Los programas de bloqueo de la publicidad online, hasta hace poco una realidad marginal en el panorama digital, se han colocado en el primer plano de la actualidad del sector a raíz del anuncio de Apple de que incorporará uno a la nueva versión del sistema operativo para sus teléfonos móviles. La cuestión ha dado origen ya a un buen número de declaraciones y reflexiones en los medios (de los que este periódico ha recogido varias en el número anterior y en este), así como a reacciones que por el momento parecen algo desproporcionadas, como la eventual interposición de demandas judiciales, o el anuncio del diario estadounidense The Washington Post de que impediría el acceso a los contenidos desde los equipos con programas de bloqueo instalados (en España, IAB ha anunciado la formación de un grupo de trabajo sobre el asunto). La preocupación de agencias, medios y empresas de servicios tecnológicos de publicidad online es bien lógica pero, de momento, el fenómeno, aunque creciente, no parece endémico, y solo tiene presencia significativa en algunos mercados, entre los que Estados Unidos y Alemania parecen los más notorios. Ello no debe ser óbice, sin embargo, para seguir atentamente su evolución y considerarlo un problema o incluso una amenaza.

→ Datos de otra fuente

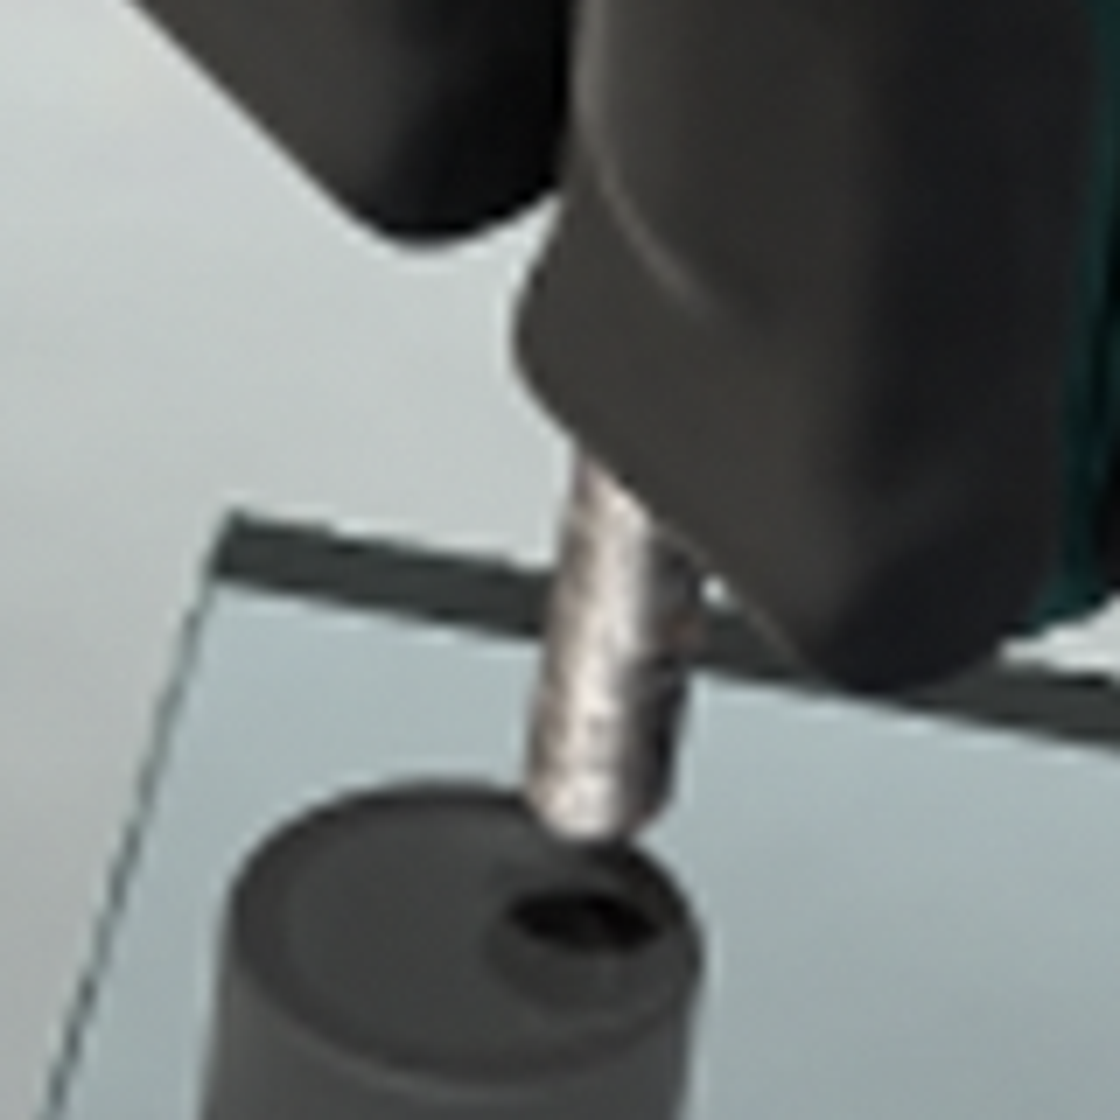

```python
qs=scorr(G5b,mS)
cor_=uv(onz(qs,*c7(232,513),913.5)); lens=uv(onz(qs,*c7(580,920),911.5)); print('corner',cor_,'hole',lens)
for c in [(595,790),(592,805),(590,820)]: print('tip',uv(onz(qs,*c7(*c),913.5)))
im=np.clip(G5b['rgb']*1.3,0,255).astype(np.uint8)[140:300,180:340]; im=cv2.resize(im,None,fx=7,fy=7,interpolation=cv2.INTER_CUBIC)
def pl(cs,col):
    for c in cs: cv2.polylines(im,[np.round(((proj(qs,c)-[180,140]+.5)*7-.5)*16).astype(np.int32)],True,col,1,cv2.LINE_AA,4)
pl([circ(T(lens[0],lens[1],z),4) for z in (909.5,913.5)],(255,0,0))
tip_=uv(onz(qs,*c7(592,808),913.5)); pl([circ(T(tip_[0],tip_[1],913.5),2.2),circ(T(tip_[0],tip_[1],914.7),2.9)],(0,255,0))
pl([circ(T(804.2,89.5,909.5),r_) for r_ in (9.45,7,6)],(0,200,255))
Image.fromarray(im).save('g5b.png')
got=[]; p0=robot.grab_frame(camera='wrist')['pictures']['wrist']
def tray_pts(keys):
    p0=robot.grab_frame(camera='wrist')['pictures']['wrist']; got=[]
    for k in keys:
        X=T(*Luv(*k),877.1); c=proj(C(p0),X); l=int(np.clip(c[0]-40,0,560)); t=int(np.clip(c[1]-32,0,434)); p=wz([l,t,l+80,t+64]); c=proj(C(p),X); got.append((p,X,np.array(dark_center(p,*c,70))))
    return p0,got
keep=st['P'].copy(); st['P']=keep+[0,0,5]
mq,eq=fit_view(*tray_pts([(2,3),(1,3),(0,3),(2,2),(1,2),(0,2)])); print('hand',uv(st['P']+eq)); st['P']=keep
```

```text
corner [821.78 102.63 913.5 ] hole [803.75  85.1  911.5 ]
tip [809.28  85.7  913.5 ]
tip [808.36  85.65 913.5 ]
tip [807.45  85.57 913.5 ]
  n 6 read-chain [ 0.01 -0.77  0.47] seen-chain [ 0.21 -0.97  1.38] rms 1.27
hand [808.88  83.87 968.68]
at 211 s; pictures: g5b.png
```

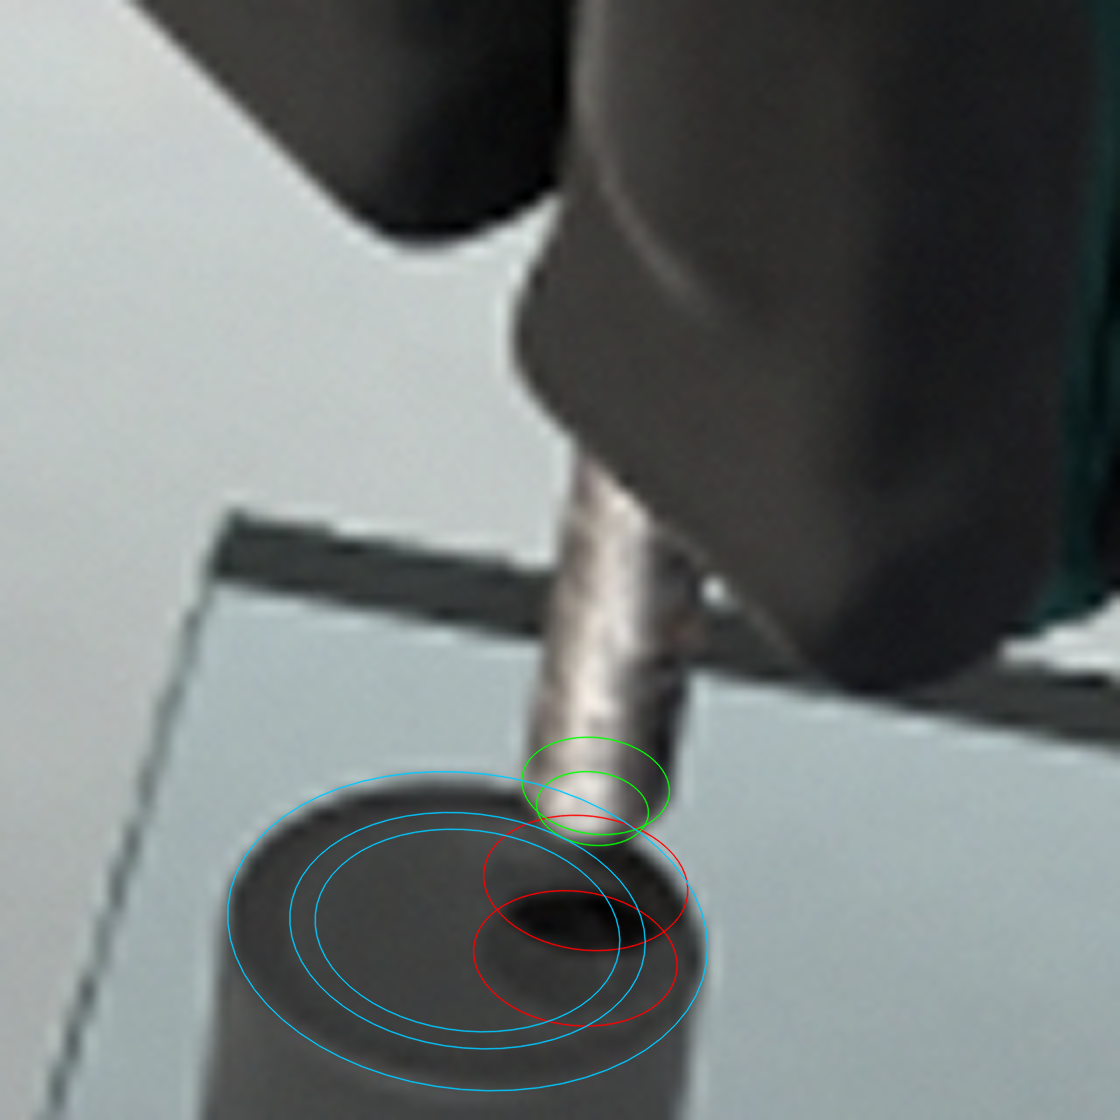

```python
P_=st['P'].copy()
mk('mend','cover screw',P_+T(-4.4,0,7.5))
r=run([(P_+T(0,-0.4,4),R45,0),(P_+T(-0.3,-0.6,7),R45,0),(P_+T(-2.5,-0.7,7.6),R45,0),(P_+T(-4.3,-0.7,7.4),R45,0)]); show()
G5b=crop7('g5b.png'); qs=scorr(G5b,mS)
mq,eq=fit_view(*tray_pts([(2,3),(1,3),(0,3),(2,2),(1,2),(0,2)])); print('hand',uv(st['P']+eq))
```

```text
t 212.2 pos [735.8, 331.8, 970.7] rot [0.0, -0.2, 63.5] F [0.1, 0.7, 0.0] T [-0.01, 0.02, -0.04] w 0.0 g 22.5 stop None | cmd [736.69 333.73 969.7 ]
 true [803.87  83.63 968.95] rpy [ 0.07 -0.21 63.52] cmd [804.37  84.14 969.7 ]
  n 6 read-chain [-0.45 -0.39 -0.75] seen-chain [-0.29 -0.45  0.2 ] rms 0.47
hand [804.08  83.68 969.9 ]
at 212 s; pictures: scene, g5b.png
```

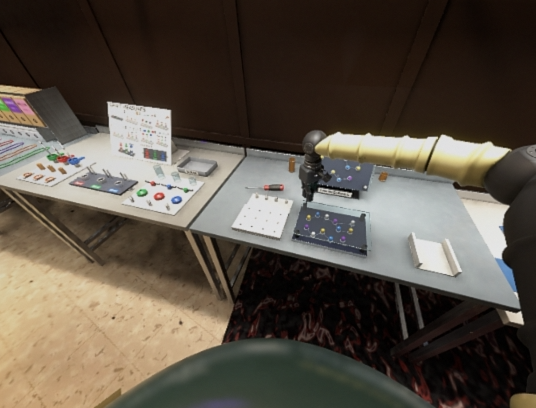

La primera cuestión que hay que tener en cuenta es que los programas de bloqueo de publicidad, o las empresas que los proporcionan, no actúan movidos única y loablemente (desde ciertos puntos de vista) por el deseo de proporcionar una mejor experiencia de navegación al internauta. Es sabido que algunos de ellos ofrecen a los medios online, a cambio de un pago, entrar en listas blancas de soportes en los que la publicidad no es neutralizada. Esta realidad arroja sin duda una luz dudosa sobre la actividad de estas compañías.
Por otro lado, es cierto que la dificultad ya proverbial e histórica de rentabilizar a través de la publicidad la amplísima oferta de contenidos gratuitos que ofrecen los medios online ha hecho que los soportes exploten al máximo sus capacidades de implantación de formatos y aceptación de campañas, con lo cual se produce, por un lado, un entorpecimiento de la navegación y, por otro, un indudable efecto de saturación. Este no es exclusivo de los soportes digitales, pero parece aceptarse peor en el ámbito online que en otros medios. Esta realidad es reseñable, porque si bien la acumulación excesiva de publicidad no es beneficiosa ni para el anunciante ni para el consumidor (otra cosa es la cuenta de resultados del medio, claro es), se diría que en internet subyace una actitud un tanto infantiloide por parte de los usuarios según la cual no les bastaría con tener a su disposición una oferta casi infinita de contenidos gratuitos, sino que pretenderían que se les sirviera sin molestia ni peaje alguno. Cabe preguntarse en este sentido hasta qué punto son conscientes de que el contenido de calidad es muy costoso de producir y de que es la publicidad quien lo sufraga en todo o en parte por ellos. Un mundo sin publicidad, como señalaba hace poco un analista estadounidense, sería, simplemente, mucho más caro que el actual.
Estas reflexiones no empecen para que el sector sea consciente de que la publicidad, y especialmente en determinadas formas y cantidades, es ahora mucho más inaceptable para los consumidores que hace solo unos años. Y si no está de más tratar de informar al público lo más claramente posible de la enorme contribución de la inversión publicitaria al sostenimiento de los medios de comunicación (y a la existencia de una prensa profesional libre, cabría añadir) y de parte de la industria del entretenimiento, no puede faltar tampoco -y así se expresan muchos de los profesionales que han opinado sobre el tema- un esfuerzo estratégico y creativo para hacer una comunicación publicitaria más atractiva y relevante. Y ello, independientemente de que la implantación los programas de bloqueo de la publicidad pasen de amenaza a realidad.